> >

Guru Besar UIN Jakarta: Politik Primordial Masih Mungkin Terjadi, Perlu Dialog Dialektis

Kampus | 21 Desember 2023, 01:00 WIB
Guru Besar UIN Jakarta Prof. J.M. Muslimin, M.A., Ph.D  (Sumber:Humas UIN Jakarta)

JAKARTA, KOMPAS.TV- Politik primordial di Indonesia masih berpotensi muncul di tengah masyarakat. Hal ini disebabkan produk legislasi syariah yang beririsan dengan aspek keindonesiaan dan kemodernan cenderung membuka tafsir ambigu.
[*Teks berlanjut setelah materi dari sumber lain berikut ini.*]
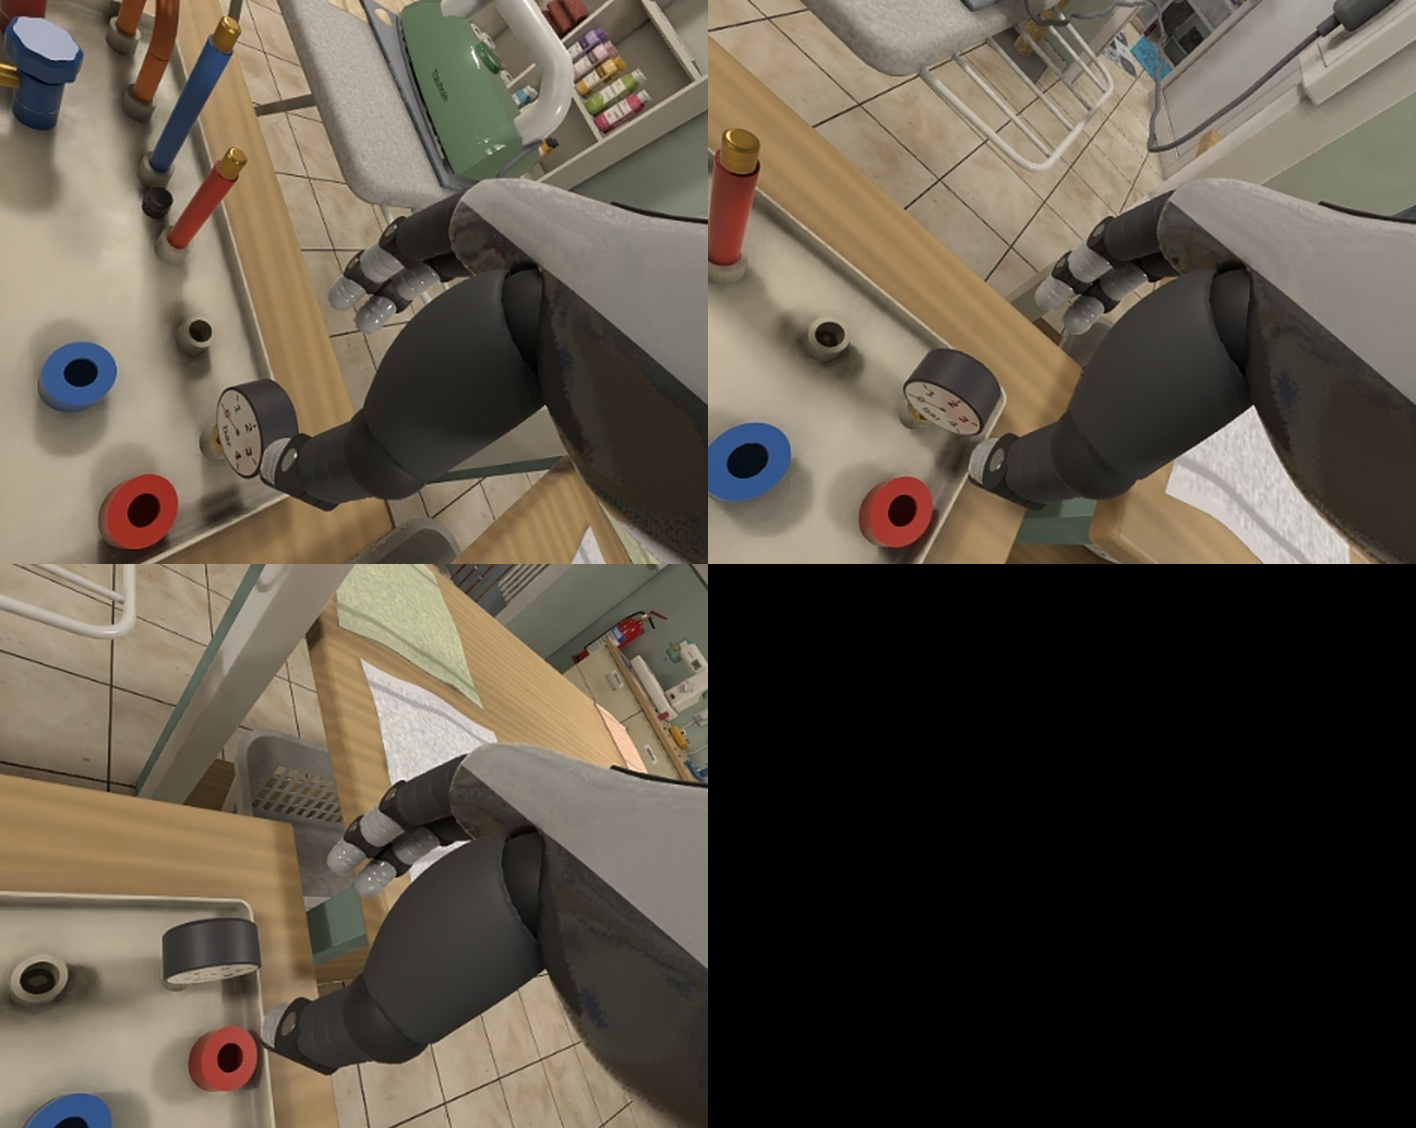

Karena itu dibutuhkan pengujian ulang terhadap literasi klasik dipadukan dengan dialog dialektis. 

Demikian disampaikan Prof. J.M. Muslimin, M.A., Ph.D dalam pidato pengukuhan guru besar bidang politik hukum Islam di UIN Syarif Hidayatullah dengan judul “Siyasah Syar’iyah Dialektis: Refleksi Pergumulan Ruang Publik dan Deideologisasi Hukum Islam Indonesia” di Auditorium Prof. Dr. Harun Nasution, UIN Jakarta, Rabu (20/12/2023). 

Lulusan Pondok Pesantren Gontor, Ponorogo, Jawa Timur ini membeberkan potensi perdebatan politik primordial yang ekstrem terbuka terjadi dalam praktik politik di Indonesia.

“Perdebatan politik primordial yang lebih fundamental dari adu wacana panas seperti saat Pilkada DKI Jakarta, sangat mungkin terjadi,” ujar lulusan Universitas Leiden, Belanda, dan Universitas Hamburg, Jerman itu.

Dia beralasan, potensi tersebut muncul lantaran produk legislasi syariah beririsan dengan aspek keindonesiaan dan modern yang cenderung membuka tafsir yang kabur termasuk terhadap tafsir tekstual syariah.

Dia menyebutkan kesepakatan awal tentang relasi syariah dan negara yang mewujud melalui Pancasila sebagai dasar negara, dalam batas tertentu bersifat modus vivendi.  

“Jadi dalam batas tertentu, Pancasila bersifat penyelesaian taktis di atas permukaan atau modus vivendi, yang  diikuti oleh produk regulasi lainnya,” ungkap Ketua Program Studi Program Doktor Pengkajian Islam di Sekolah Pascasarjana UIN Jakarta itu. 

Baca Juga: Khotbah Iduladha Guru Besar UIN Jakarta di Masjid At-Tin: Jaga Harmoni Sambut Pesta Demokrasi

Atas kondisi tersebut, JM Muslimin berpendapat dialektika ekstrem yang dipicu interpretasi regulasi yang berbasis kesyariahan di ruang publik berpotensi terjadi. Karena itu, ia menyebutkan pengujian kembali terhadap literasi klasik dalam perspektif Al-Qardhowi dan konsep dialog dialektis perspektif Habermas dapat menjadi jembatan kogniitf yang dapat memperkaya  perspektif seraya  mencari solusi yang berkelanjutan.